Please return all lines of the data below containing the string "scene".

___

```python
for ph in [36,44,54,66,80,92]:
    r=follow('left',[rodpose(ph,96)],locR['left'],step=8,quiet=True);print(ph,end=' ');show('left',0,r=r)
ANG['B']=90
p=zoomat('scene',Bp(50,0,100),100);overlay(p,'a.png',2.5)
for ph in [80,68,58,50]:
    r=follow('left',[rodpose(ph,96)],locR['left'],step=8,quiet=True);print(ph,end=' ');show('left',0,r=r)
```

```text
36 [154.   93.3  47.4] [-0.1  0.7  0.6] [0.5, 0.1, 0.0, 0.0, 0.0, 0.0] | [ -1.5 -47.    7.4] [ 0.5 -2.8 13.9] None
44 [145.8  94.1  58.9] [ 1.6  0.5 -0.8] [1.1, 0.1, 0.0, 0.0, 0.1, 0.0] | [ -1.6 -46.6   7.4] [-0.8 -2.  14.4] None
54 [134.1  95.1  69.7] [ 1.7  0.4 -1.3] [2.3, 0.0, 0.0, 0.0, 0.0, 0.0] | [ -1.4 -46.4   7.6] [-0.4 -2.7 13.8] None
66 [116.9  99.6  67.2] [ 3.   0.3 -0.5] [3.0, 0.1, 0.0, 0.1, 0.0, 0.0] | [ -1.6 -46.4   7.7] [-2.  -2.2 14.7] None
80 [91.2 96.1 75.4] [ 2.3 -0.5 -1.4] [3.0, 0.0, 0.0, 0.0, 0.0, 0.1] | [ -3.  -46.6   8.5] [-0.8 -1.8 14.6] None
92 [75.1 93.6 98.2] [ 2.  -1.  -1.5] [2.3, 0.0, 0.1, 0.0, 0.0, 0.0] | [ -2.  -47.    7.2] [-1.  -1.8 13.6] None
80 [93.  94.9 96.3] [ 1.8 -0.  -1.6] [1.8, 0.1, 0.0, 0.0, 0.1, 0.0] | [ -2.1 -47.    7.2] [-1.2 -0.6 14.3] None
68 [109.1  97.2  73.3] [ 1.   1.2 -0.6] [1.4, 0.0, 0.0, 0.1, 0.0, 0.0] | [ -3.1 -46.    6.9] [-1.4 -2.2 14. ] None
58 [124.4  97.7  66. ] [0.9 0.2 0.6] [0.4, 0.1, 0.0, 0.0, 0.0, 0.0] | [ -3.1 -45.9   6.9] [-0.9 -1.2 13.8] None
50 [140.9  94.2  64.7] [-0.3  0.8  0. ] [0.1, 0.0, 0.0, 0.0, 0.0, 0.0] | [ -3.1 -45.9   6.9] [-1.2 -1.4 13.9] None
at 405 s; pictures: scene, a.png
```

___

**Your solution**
p=zoomat('scene',Bp(50,0,100),100);overlay(p,'a.png',2.5)
at 405 s; pictures: scene, a.png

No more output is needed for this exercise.